Paling favorit adalah velg sepeda kumbang. Tak perlu dipukul-pukul kayunya untuk menggelindingkannya. Sebilah kayu yang dibutuhkan memang agak panjang, paling mantap yang bulat. Diletakkan pas di tengah di lenkungan velg, sisa didorong sedikit, siap berlari dan meluncurlah bersama velg itu.
Di pertigaan jalan, velg  susah dikendalikan. Sulit dibelokkan. Meluncur terus hingga mencium Corolla 78 yang baru parkir.
Plakk!
Velg sepeda mencium mobil baru itu. Orangnya keluar dari mobil. Anak muda, tinggi besar. Ia menghampiri anak berkaos lusuh di seberang jalan. Mendaratkan satu 'pakkandatto' -istilah Makassar dari menjitak- di kepala anak itu. Marah-marah. Mencak-mencak. Geram melihat mobil barunya lecet kena velg sepeda.
Anak itu menangis. Agak keras. Mengundang perhatian beberapa anak muda yang sedang duduk-duduk di pos ronda. Juga beberapa ibu-ibu mendatangi si anak yang masih menangis, termasuk ibunya anak itu. Memperhatikan sekujur tubuh anak itu.

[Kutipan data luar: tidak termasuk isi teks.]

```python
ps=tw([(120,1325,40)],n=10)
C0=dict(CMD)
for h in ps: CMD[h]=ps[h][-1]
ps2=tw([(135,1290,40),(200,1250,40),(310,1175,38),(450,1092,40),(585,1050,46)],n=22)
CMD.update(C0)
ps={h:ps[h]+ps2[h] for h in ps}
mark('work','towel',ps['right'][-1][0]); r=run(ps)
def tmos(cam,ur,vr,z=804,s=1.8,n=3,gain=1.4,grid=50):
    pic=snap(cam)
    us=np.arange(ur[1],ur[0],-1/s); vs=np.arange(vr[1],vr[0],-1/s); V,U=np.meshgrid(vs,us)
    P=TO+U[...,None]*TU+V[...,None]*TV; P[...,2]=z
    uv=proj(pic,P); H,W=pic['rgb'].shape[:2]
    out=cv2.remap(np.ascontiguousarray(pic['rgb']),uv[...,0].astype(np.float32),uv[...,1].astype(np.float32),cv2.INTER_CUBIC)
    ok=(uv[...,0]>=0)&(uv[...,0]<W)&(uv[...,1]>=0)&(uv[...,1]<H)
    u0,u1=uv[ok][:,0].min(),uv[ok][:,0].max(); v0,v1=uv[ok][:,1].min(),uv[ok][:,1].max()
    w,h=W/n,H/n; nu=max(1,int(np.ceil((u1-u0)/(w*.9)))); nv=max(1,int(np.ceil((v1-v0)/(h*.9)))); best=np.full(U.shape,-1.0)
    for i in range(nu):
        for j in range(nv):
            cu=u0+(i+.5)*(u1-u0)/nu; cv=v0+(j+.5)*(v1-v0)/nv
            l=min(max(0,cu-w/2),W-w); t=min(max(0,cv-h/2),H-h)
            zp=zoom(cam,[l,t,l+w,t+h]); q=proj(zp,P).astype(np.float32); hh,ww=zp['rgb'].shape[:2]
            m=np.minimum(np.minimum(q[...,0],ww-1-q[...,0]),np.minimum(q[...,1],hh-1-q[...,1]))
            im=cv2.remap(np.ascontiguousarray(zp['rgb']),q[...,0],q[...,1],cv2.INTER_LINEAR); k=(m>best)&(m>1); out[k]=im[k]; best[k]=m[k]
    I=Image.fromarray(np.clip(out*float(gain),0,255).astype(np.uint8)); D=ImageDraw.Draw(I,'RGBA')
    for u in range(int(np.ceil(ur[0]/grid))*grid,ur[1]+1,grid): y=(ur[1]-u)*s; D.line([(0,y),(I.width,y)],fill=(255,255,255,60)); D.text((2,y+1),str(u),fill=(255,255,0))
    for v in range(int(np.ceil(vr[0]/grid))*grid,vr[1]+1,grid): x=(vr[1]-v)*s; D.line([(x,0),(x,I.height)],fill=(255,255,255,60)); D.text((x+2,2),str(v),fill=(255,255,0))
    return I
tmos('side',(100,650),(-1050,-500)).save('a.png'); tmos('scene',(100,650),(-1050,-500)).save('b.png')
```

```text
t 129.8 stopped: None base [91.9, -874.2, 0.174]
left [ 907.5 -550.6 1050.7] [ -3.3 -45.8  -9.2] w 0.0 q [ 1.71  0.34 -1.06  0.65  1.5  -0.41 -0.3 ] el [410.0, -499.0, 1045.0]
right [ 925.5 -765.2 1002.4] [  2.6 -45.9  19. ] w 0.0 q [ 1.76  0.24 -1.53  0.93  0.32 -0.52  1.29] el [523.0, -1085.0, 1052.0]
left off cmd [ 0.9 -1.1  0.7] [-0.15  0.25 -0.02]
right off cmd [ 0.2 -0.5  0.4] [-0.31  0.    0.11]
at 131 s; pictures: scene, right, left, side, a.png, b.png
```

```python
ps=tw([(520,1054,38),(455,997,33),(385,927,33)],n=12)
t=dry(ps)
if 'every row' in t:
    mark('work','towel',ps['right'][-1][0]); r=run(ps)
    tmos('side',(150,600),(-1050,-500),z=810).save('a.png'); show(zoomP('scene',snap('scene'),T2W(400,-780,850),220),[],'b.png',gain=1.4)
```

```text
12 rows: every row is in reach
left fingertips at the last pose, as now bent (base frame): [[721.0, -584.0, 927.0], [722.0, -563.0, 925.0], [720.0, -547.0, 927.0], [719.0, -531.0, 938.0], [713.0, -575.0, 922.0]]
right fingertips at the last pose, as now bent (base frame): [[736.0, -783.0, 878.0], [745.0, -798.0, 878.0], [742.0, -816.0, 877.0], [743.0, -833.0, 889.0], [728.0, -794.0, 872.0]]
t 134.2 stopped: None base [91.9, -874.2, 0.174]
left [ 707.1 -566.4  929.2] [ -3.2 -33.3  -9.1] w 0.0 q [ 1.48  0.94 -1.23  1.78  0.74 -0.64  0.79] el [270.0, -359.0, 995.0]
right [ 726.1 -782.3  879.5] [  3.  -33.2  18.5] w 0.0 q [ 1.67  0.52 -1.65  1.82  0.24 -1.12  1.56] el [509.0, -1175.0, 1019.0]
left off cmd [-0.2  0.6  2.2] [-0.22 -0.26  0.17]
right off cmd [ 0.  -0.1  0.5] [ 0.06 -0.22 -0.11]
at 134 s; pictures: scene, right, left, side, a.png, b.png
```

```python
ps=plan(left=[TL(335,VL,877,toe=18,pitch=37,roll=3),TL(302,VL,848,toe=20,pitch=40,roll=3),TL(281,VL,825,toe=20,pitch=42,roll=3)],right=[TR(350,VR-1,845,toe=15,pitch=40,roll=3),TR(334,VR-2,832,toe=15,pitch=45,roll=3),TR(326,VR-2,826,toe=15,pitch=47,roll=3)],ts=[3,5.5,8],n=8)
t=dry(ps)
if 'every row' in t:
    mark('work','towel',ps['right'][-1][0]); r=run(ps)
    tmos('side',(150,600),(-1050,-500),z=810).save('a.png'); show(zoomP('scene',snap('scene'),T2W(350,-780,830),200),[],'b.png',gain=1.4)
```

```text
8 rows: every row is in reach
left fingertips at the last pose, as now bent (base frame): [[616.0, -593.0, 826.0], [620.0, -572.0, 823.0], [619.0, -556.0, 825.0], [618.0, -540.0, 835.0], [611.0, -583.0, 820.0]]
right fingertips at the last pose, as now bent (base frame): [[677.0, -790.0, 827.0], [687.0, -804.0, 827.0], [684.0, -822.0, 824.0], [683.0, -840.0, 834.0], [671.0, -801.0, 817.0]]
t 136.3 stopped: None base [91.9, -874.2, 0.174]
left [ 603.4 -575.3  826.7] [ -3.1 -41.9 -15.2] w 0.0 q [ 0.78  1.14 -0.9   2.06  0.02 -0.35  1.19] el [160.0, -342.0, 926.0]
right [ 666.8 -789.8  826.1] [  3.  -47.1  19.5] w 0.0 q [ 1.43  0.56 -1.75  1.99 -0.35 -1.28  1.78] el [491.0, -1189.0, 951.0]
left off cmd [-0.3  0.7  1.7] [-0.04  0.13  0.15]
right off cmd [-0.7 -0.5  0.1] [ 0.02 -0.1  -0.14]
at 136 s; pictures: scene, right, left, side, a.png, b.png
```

Mungkin mobil itu menabrak anak itu, dan pemilik mobil berdiri di hadapan mereka.
Nyaris saja pemilik mobil itu digebuki ramai-ramai seandainya ia tak menjelaskan dan memperkenalkan diri dengan baik, bahwa ia adalah kerabat pemilik rumah mewah di posisi tusuk sate pertigaan jalan itu.
Anak yang pakai kaos lusuh dan tak bisa mengendalikan padendenya itu, Â sehingga dapat pakkandatto dari pemilik mobil yang nyaris dimassa sama warga itu, bernama Zainal Tahir.
Peristiwa itu tahun 1979 lalu. Di kampung saya, Mangasa Kabupaten Gowa. Saya masih kelas 4 SD.
Kegemaran saya main padende atau Appadende. Seperti gaya saya pada gambardi atas. Appadende adalah sejenis permainan tradisional di Makassar yang menggunakan ban bekas. Ban motor atau ban sepeda. Juga velg sepeda yang paling susah dikendalikan seperti cerita di atas. Yang lebih bagus lagi, velg sepeda dan bannya.
Masih adakah anak-anak yang tertarik appadende sekarang?